Faya Dayi

“Era uma vez, havia um velho emir chamado Azurkherlaini. Ele era um homem devoto. Um dia, ele foi tomado pelo medo. Ele começou a rezar: “Senhor, por que o medo agora? Sei que estou pronto para morrer.” Naquela noite, Deus falou com ele em um sonho. ‘Deve encontrar Maoul Hayat.’ ‘Maoul Hayat’, Ele disse, é a água da vida eterna.”

Esse trecho do documentário de Jessica Beshir expõe o misticismo associado ao khat, uma folha estimulante, cultivada e comercializada pelos etíopes. As imagens poéticas transitam pelas inebriantes paisagens rurais do país, centros urbanos, feiras, onde os coletores e comerciantes se esmeram no trato com a planta.

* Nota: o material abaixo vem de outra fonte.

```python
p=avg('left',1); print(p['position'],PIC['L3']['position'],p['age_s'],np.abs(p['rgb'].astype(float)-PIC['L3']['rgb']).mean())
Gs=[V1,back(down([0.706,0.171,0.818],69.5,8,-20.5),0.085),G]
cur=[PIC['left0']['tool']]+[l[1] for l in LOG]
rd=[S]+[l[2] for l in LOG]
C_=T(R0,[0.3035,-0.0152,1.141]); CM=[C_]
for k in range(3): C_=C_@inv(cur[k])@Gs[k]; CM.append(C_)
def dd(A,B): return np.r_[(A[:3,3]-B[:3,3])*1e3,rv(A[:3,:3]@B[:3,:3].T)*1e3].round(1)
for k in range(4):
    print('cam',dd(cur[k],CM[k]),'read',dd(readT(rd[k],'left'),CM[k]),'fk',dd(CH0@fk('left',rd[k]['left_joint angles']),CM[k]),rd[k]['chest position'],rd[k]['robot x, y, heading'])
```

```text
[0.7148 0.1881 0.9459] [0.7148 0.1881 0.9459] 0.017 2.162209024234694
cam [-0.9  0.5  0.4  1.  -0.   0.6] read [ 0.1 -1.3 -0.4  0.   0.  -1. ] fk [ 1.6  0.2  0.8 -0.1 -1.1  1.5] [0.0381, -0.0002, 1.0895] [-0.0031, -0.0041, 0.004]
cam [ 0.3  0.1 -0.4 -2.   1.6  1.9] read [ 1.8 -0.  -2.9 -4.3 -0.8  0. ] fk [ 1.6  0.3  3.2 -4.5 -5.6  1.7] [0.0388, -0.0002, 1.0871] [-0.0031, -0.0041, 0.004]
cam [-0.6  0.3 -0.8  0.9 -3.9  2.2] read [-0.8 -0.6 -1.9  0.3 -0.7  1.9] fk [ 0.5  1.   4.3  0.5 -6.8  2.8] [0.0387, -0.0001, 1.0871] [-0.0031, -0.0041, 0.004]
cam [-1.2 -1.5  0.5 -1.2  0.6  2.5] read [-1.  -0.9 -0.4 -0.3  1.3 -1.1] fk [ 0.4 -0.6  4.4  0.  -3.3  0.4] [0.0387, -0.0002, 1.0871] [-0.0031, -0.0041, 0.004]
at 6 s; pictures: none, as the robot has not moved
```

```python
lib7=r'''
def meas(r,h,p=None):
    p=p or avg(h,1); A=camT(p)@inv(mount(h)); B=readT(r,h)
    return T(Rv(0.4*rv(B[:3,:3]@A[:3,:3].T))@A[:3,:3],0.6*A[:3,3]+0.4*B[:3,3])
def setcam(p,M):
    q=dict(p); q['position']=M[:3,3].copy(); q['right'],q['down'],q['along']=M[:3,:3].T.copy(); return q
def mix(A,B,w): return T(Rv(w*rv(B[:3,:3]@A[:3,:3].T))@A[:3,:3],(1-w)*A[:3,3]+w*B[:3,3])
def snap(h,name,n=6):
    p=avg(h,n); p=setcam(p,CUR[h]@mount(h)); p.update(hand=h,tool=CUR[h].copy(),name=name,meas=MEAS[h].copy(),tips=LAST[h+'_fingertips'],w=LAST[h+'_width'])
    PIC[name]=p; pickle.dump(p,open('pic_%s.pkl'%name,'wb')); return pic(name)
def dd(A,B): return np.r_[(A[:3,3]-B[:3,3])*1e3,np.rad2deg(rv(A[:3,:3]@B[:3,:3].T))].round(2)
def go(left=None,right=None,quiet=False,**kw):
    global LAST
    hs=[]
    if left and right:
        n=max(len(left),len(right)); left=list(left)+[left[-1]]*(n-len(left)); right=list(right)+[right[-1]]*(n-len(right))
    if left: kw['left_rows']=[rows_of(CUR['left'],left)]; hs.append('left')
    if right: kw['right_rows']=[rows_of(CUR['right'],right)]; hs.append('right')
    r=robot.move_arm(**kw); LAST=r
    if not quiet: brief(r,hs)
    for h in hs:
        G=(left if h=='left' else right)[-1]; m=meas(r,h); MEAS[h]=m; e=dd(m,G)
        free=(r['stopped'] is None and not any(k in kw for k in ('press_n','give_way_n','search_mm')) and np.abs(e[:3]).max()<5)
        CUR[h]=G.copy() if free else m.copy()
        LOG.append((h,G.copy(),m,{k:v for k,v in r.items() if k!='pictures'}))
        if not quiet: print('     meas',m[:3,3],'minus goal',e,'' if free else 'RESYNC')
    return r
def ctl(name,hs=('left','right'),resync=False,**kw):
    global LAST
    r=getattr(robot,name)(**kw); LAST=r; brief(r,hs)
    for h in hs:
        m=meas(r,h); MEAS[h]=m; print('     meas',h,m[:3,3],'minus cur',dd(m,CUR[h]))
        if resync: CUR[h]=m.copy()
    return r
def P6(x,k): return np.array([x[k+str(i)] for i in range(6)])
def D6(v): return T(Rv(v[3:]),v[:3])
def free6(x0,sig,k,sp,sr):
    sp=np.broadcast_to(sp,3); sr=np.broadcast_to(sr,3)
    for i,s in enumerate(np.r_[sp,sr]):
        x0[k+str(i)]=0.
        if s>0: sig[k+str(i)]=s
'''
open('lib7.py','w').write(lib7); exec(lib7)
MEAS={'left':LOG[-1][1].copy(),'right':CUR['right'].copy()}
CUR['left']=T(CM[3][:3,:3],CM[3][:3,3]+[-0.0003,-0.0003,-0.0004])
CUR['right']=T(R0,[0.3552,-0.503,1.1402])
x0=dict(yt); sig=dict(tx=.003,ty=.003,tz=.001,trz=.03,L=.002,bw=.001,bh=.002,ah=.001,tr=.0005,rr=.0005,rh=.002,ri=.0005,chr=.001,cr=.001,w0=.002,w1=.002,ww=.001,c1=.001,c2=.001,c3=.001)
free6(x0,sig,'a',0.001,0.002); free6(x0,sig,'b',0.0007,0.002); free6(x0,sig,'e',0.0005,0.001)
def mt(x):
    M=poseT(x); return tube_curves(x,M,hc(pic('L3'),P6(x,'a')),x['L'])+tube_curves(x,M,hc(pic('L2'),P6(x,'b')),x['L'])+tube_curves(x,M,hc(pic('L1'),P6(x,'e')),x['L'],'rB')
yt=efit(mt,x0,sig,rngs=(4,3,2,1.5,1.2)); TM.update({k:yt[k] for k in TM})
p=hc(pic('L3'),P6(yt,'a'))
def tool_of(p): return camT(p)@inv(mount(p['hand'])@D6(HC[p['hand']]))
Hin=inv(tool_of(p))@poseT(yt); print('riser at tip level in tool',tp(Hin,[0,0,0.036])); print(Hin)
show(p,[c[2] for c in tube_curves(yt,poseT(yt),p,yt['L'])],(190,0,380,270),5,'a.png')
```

Os jovens dominam grande parte da narrativa, expondo seus sonhos e desejos de prosperidade, alguns de deixar o país, enquanto se entregam à inebriante atmosfera provocada pelas promessas das folhas nascidas da terra e das lendas.  

Faya Dayi (Etiópia, 2021), de Jessica Beshir.

El planeta

O filme abre com uma divertida sequência: a jovem Leonor está em um restaurante com um homem, marcaram encontro por aplicativo, ela está em sua primeira experiência como pretensa garota de programa. Desiste e volta para sua rotina ao lado da mãe, que vive de aplicar fraudes e furtos em supermercados e lojas de grife.

A narrativa reflete a crise econômica contemporânea, afetando os desejos consumistas da classe média.  Mãe e filha tentam ao mesmo tempo manter condições mínimas de subsistência: comer, pagar o aluguel, a conta de luz, sem abrir mão de seus gostos refinados: jantar em restaurantes caros, vestir casacos de pele, preservar a vida de aparências. A narrativa tem um tom bem-humorado e ácido, abordando questões sem solução no mundo capitalista consumista. 

El planeta (Espanha, 2021), de Amalia Ulman. Amalia Ulman (Leonor), Ale Ulman (Maria). 

Coração de cristal

O diretor Werner Herzog afirmou que hipnotizou os atores durante as filmagens, pois queria deles uma atuação sem vida, como se estivessem conformados, sem esperança, caminhando letárgicos para o fim que se anuncia durante todo o filme. Verdade ou não, Coração de cristal transparece essa sensação de finitude, reforçada pelo ritmo lento e contemplativo da narrativa.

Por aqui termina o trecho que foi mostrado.